Inseguire una Chimera: l'assurdo mito greco dietro i desideri senza speranza
Quante volte abbiamo usato questa espressione per descrivere un desiderio vano, un'illusione che inseguiamo senza alcuna possibilità di successo? Ma chi (o cosa) era davvero la Chimera? Dietro questo modo di dire si nasconde una mostruosa storia di gloria e sfortuna che risale all'antica Grecia.
Un mostro "composto"
La Chimera non era un semplice animale fantastico. Era un incubo mitologico, parte della progenie di Tifone ed Echidna. Veniva descritta come un assemblaggio orribile di più animali:
Corpo e testa di leone.
Una testa di capra che spuntava dalla schiena.
Una parte posteriore di drago.
Una coda di serpente.
E, come se non bastasse, era in grado di vomitare fuoco. Insomma, un mostro fatto per seminare terrore.
La (breve) gloria di Bellerofonte
La sua gloria fu breve e legata a un eroe altrettanto sfortunato. Venne uccisa da Bellerofonte, ma solo grazie all'aiuto indispensabile del cavallo alato Pegaso, che gli permise di volare sopra il mostro e colpirlo dall'alto.
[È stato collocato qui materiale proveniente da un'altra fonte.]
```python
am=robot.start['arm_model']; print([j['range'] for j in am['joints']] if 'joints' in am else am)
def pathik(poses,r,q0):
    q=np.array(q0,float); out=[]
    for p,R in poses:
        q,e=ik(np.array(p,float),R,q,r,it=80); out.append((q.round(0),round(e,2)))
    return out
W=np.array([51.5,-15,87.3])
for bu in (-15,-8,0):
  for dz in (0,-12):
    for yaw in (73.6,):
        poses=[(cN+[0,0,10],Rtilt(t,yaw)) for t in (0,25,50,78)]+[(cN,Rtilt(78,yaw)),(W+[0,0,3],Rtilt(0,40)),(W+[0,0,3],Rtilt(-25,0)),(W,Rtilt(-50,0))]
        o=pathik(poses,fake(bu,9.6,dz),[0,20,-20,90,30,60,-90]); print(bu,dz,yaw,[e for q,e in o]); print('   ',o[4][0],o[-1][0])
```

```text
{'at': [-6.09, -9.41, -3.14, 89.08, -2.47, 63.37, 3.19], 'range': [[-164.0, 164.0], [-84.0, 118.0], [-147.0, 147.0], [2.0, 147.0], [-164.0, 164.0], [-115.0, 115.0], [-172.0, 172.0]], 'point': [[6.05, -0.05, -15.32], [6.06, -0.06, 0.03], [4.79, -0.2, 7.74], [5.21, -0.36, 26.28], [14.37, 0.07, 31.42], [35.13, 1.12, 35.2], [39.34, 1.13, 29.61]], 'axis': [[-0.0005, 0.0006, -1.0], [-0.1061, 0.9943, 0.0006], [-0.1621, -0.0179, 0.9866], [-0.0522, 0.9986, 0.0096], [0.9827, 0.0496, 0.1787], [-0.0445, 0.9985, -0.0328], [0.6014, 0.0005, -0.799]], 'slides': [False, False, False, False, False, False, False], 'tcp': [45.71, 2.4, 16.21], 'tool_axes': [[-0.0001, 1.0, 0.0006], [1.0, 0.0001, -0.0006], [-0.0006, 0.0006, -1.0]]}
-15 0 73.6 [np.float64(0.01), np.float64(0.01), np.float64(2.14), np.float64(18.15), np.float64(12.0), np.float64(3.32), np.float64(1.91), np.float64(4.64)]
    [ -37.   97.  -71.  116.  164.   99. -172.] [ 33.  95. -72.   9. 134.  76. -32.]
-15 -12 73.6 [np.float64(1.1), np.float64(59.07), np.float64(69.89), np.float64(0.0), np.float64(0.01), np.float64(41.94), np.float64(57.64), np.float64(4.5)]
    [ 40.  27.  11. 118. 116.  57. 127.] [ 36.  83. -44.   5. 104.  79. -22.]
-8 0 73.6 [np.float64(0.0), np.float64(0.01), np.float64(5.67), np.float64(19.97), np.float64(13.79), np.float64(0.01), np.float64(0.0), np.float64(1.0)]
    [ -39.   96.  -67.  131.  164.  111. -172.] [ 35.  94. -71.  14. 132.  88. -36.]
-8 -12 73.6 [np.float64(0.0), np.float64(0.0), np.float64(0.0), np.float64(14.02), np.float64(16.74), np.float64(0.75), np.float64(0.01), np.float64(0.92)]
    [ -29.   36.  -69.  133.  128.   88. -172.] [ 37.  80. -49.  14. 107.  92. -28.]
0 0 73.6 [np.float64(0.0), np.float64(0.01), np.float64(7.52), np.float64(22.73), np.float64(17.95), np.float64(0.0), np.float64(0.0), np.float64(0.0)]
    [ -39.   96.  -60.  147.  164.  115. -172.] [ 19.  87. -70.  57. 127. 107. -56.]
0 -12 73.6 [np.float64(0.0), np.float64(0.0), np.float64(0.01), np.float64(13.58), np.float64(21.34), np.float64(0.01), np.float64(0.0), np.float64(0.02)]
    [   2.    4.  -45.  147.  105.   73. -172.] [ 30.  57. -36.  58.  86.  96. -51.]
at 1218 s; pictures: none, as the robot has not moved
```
Una vittoria che diede gloria all'eroe, ma che segnò la fine della Chimera.
Simbolo di un'illusione vana
Proprio per questo suo carattere fantastico, orribile e irrealistico, la Chimera è diventata il simbolo perfetto di qualcosa di vano e inverosimile. Inseguire una chimera significa correre dietro a un mostro fatto di sogni contraddittori e irraggiungibili, proprio come la mostruosa creatura mitologica. Una caccia che, metaforicamente, non può che finire con una sconfitta.
Nota: Se volete vederne una raffigurazione famosa, cercate il bronzo etrusco della Chimera di Arezzo, custodito nel museo archeologico di Firenze. È la prova (gloriosa) che l'arte può rendere reali anche gli incubi!